Securitizing Accounts Receivable

How should Securitizing Accounts Receivable be accounted for?

If a company securitizes $200,000 worth of accounts receivable (to an SPE), which of the following is most likely correct? Assume the income tax rate is at 40%, and assume there is zero tax on the sale of accounts receivable to the SPE.

A. Assets decrease by $120,000 and Equity decreases by $120,000.

B. Assets decrease by $200,000 and Liabilities decrease by $200,000.

C. No effect on the Total Assets, since an equal amount of cash ($200,000) is recorded, offsetting the decrease in accounts receivable.

Please post your choice and EXPLANATION. Don’t necessarily believe in your first instinct on this one!

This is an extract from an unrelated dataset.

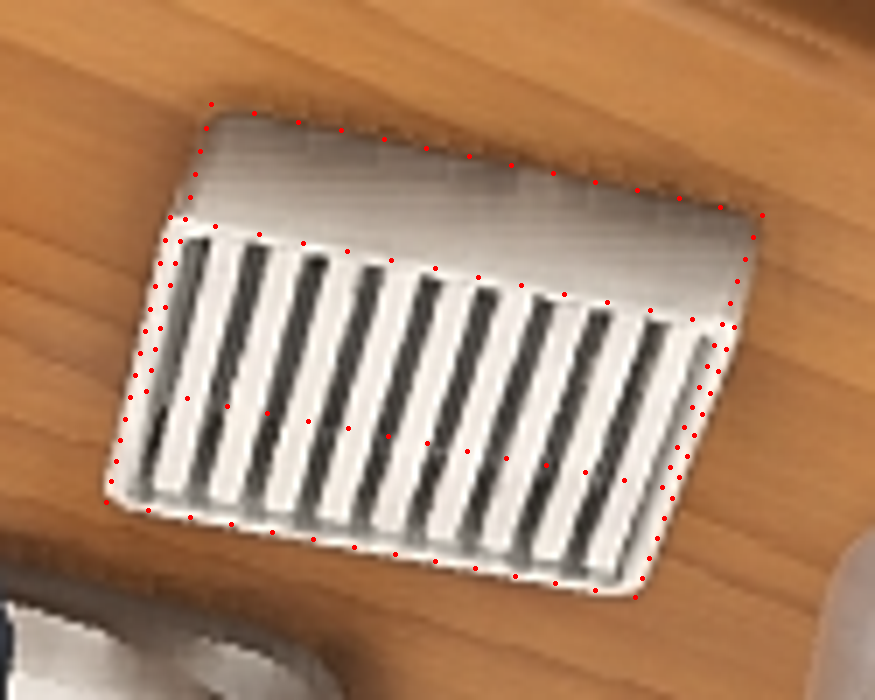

Once you’ve answered this question, go to curriculum Volume 2 Page 463 and look at Question 17.

Good luck with the exam!


It depends on whether or not you are required to consolidate them - if they can treat it as a sale or not (GAAP can still do either)

If a true sale, in GAAP, the liabilities and assets are both removed and any gain between carrying value and market value of the assets are in IS, and the answer would be B.

If not a true sale, they are required to consolidate and the answer would be C.

In IFRS, sales are pretty much eliminated (correct me if I’m wrong)

The question in the book assumes that they HAD been sold and ARENT reflected on the balance sheets as given. So, the question is assuming that the situation in B has already happened

if the company still is responsible for losses they will have to keep the A/R on their books.